August 8 is Sneak Zucchini onto Your Neighbor’s Porch Day, but I contend anonymous sharing of the wealth should be at least a month-long celebration. Makes me want to have a neighbor… or maybe not, because I have a porch.

Famous nature observer Dave Barry remarked, “The trouble is you cannot grow just one zucchini. Minutes after you plant a single seed, hundreds of zucchini will barge out of the ground and sprawl around the garden, menacing other vegetables. At night, you will be able to hear the ground quake as more and more zucchini erupt.”

Perhaps he was exaggerating or simply being dramatic, but I have caused my own dramatic circumstances by bringing in yet another armload of summer squash such as yellow crooknecks, zucchini and pattypans. These are members of the Cucurbita pepo species, and we usually harvest them before they grow too large and the skin gets tough.

Cucurbita maxima and C. moschata are species of winter squash varieties – butternuts, hubbards, buttercups, bananas, pumpkins and many others. Clever researchers recovered squash seeds from sites in the hills of western Peru, and quick use of a hand-held Presto-matic time-dater meter determined some of them were around 10,400 years old.  This would predate the domesticated use of corn by at least 4000 years.

It is speculated that squashes are the oldest cultivated vegetables in North America. Smarty-pants vegetable history people point out the plethora of wild squash species growing in southern Mexico as an indication that is where squashes originated. The first domesticated species were probably gourds which were dried and used to carry water.

Squash varieties cross easily, so eventually less bitter and more palatable species sprouted and squashes spread south to Patagonia and north at least as far as the Wampanoag territory in what we now call New England. In fact, it is from the Wampanoag word “askutasquash” we borrowed our word “squash.” What if we had borrowed “askuta” instead?

One might wonder how squashes spread so far. To be honest, we moderns are not the first to study the stars, sing songs or sneak zucchini onto the neighbor’s porch. History records that Native Americans in the northeast grew several kinds of both summer and winter askuta varieties. It took a severe winter or two before European settlers learned to appreciate how well hubbards, acorns and butternuts would keep during long winters.

Native nations in what is now the southwest part of the United States ate mature squash by baking them in the coals of a fire, but they also dried strips of fresh squash in the sun and stored the strips for rehydrating during winter. Squash blossoms were a favorite item of the Zuni nation.
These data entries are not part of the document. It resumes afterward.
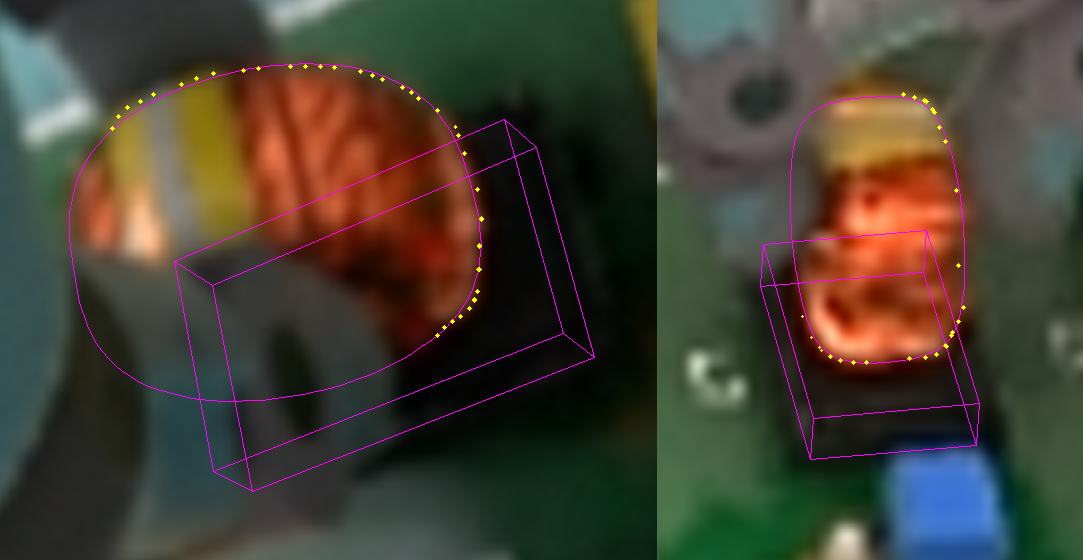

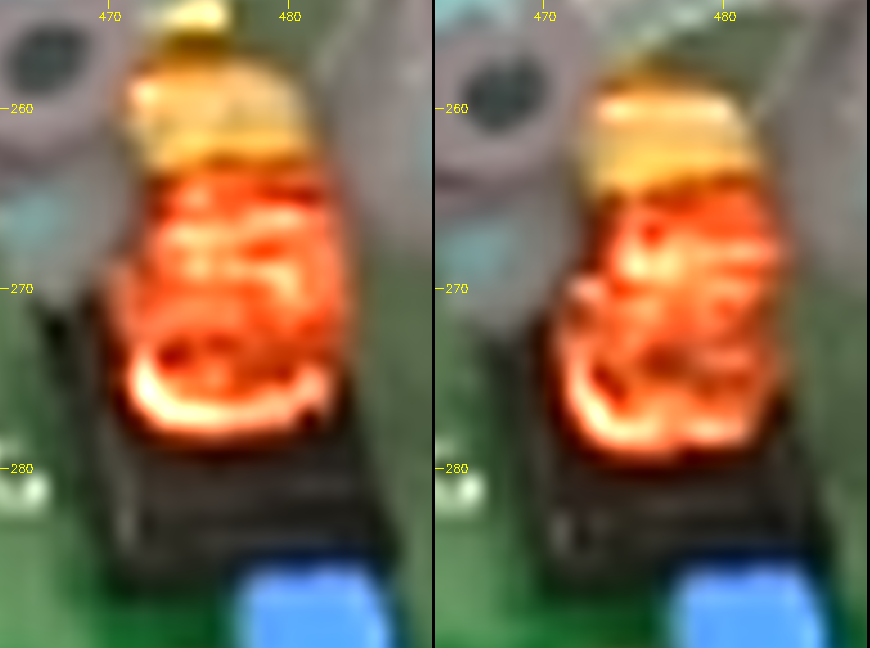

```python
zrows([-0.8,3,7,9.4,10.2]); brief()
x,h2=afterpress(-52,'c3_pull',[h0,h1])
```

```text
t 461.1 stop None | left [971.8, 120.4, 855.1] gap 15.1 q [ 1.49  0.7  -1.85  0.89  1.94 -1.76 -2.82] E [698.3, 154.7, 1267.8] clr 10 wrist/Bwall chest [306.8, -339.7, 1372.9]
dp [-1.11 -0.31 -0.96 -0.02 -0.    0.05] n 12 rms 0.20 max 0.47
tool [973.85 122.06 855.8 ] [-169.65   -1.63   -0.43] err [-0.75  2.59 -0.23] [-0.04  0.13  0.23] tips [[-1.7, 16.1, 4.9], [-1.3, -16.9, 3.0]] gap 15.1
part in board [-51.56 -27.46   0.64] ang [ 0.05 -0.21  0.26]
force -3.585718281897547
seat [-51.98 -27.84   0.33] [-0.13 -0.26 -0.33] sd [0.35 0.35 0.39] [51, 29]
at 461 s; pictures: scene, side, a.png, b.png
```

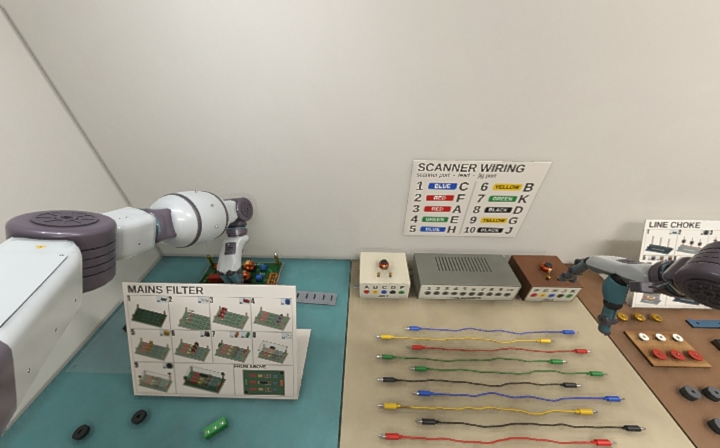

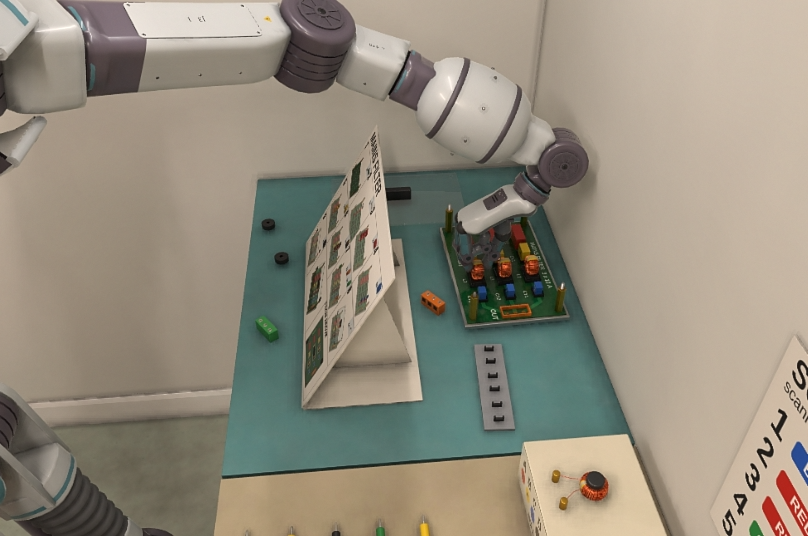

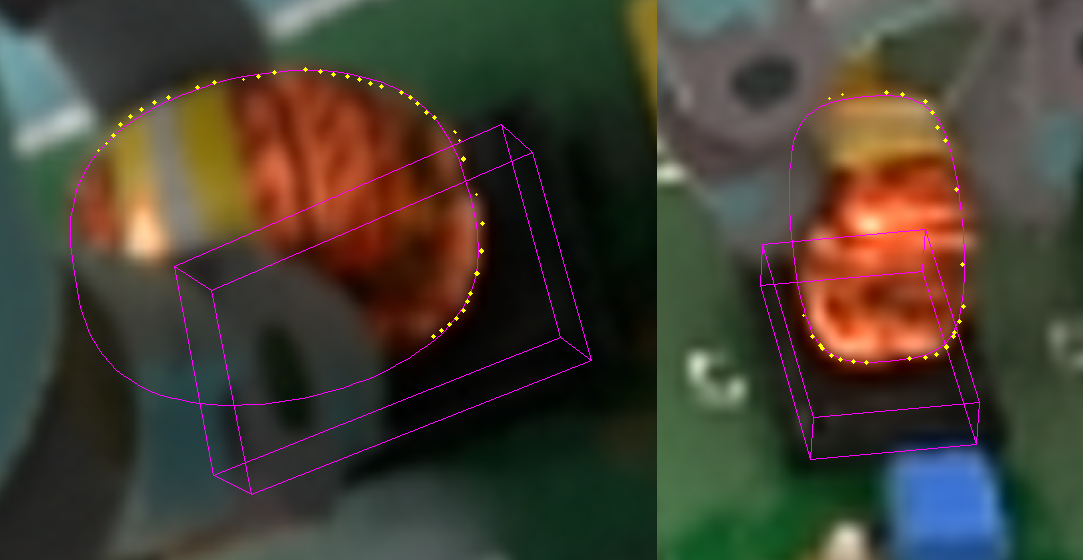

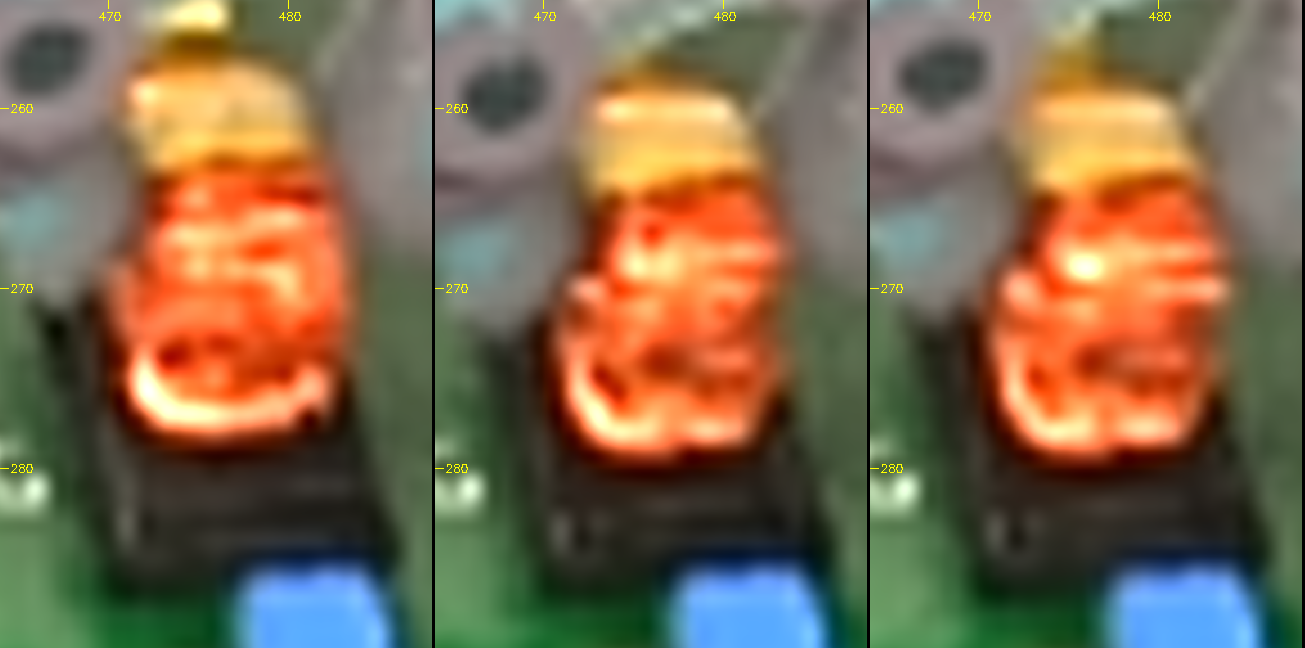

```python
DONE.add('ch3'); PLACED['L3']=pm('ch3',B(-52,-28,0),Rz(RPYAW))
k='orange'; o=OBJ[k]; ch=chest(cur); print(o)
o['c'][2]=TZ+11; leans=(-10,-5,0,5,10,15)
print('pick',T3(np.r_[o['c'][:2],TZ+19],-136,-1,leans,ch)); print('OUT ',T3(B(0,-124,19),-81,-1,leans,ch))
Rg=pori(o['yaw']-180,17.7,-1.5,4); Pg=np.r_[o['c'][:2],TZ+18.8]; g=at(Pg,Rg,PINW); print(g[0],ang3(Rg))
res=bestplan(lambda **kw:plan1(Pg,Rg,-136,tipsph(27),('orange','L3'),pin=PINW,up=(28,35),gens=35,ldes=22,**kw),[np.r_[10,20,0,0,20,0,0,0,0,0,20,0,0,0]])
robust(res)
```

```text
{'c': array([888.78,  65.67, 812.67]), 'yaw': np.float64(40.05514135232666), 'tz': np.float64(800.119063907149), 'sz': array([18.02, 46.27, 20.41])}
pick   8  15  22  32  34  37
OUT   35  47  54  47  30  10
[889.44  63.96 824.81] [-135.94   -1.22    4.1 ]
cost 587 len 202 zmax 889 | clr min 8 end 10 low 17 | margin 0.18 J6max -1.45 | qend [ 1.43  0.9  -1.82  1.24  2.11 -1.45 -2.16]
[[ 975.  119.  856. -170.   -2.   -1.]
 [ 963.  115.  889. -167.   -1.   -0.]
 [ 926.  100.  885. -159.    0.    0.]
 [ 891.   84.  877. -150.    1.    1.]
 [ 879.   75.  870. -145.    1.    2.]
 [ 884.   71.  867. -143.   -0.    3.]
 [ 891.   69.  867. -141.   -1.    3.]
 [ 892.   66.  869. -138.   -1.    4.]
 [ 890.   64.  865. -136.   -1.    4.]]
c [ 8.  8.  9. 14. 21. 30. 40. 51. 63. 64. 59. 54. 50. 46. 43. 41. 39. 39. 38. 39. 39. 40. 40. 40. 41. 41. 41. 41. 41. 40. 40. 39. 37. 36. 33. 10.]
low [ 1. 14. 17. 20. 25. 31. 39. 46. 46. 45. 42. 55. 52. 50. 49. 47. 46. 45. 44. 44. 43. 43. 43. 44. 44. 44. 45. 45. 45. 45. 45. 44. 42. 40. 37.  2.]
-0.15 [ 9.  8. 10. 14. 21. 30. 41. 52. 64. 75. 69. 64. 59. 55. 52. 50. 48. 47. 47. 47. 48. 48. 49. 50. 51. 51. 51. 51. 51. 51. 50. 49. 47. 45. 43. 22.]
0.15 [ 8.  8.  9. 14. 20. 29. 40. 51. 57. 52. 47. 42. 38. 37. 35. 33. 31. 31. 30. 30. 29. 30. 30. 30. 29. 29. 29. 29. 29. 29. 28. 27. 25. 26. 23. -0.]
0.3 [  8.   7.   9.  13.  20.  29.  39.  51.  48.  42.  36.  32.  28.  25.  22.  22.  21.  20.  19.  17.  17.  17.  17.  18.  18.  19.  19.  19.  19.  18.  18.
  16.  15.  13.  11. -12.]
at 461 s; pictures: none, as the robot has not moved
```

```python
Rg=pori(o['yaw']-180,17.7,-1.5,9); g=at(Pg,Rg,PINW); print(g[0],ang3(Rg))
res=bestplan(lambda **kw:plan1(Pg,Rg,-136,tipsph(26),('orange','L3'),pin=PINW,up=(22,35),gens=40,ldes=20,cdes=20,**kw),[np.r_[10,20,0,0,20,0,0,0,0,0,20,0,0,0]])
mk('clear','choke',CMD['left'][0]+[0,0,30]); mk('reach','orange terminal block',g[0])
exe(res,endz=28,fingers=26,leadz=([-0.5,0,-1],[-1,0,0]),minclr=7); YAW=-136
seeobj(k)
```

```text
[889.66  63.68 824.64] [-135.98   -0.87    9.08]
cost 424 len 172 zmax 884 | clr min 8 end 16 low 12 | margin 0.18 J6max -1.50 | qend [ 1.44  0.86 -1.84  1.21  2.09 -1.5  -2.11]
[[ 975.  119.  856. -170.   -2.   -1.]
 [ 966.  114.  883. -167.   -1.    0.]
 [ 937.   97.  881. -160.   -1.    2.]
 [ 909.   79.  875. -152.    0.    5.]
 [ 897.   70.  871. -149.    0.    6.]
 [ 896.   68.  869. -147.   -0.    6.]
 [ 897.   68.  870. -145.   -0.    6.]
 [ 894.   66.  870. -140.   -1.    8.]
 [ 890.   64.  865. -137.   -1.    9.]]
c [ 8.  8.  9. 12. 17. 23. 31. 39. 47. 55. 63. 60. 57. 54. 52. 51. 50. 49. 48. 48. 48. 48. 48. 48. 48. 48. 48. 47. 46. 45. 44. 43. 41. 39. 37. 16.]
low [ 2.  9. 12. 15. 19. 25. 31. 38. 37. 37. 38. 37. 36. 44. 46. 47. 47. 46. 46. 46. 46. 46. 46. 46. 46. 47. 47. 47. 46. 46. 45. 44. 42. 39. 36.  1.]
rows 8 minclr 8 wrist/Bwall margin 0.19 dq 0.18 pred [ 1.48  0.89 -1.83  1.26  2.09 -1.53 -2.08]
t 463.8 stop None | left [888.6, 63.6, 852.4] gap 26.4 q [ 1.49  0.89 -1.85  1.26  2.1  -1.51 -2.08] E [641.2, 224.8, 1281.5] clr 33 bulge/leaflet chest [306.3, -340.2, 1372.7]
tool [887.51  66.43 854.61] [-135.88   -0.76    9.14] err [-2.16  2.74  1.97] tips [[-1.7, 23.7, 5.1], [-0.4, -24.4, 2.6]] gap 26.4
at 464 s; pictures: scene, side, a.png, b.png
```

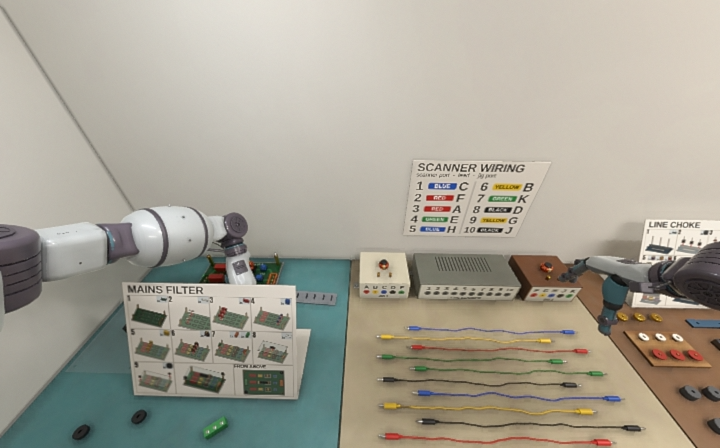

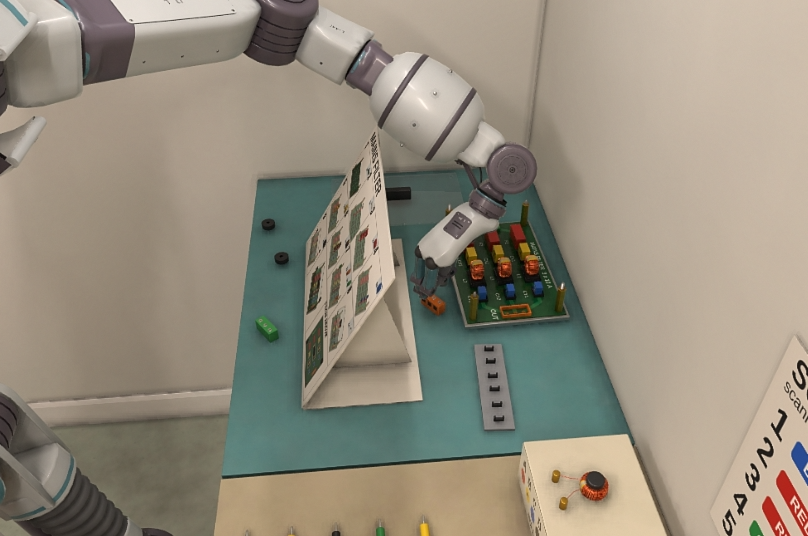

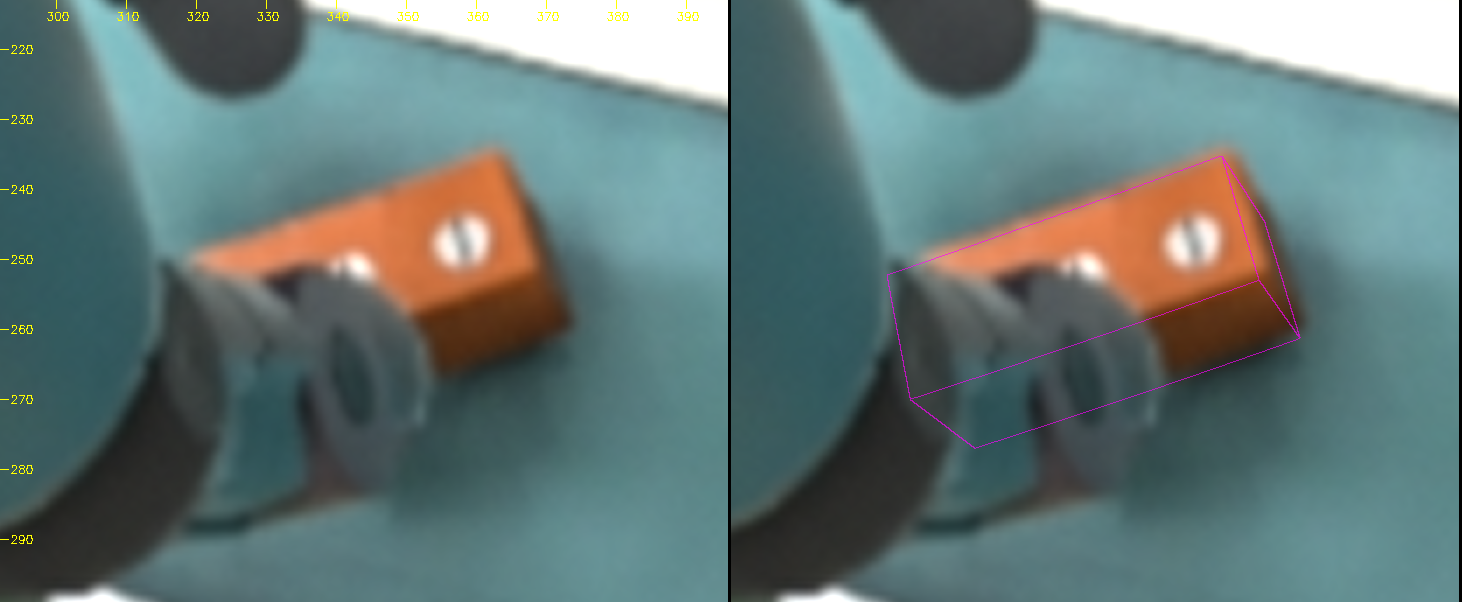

The early European settlers would cut a hole around the stem of a pumpkin or large squash, clean out the seeds, fill the interior with fruit, spices and honey or syrup, put the stem back in place and bake the whole thing. One flattened pale pumpkin heirloom variety that was popular in the northeast we now call a Long Island Cheese squash because it looks like a cheese wheel.

Summer and winter squash varieties grow well in northeast Arkansas. In fact, two archeologists studied the inedible C. pepo ozarkana, known as the Ozark gourd, and are convinced this native wild cucurbit, which resembles a chicken egg, is the ancestor from which eastern North American summer squashes evolved. They found it flourishing in woods along the White and Buffalo Rivers.

Also flourishing in our part of Arkansas are squash bugs. An adult will lay a merciless mass of eggs on the underside of an askuta leaf, and before a gardener ever has a clue, hordes of the interlopers will enervate your previously robust vines. What to do? In my experience, yelling does not help. Aside from constant vigilance, relentless hand-picking, a gardener might need neem oil or soap sprays and plenty of luck.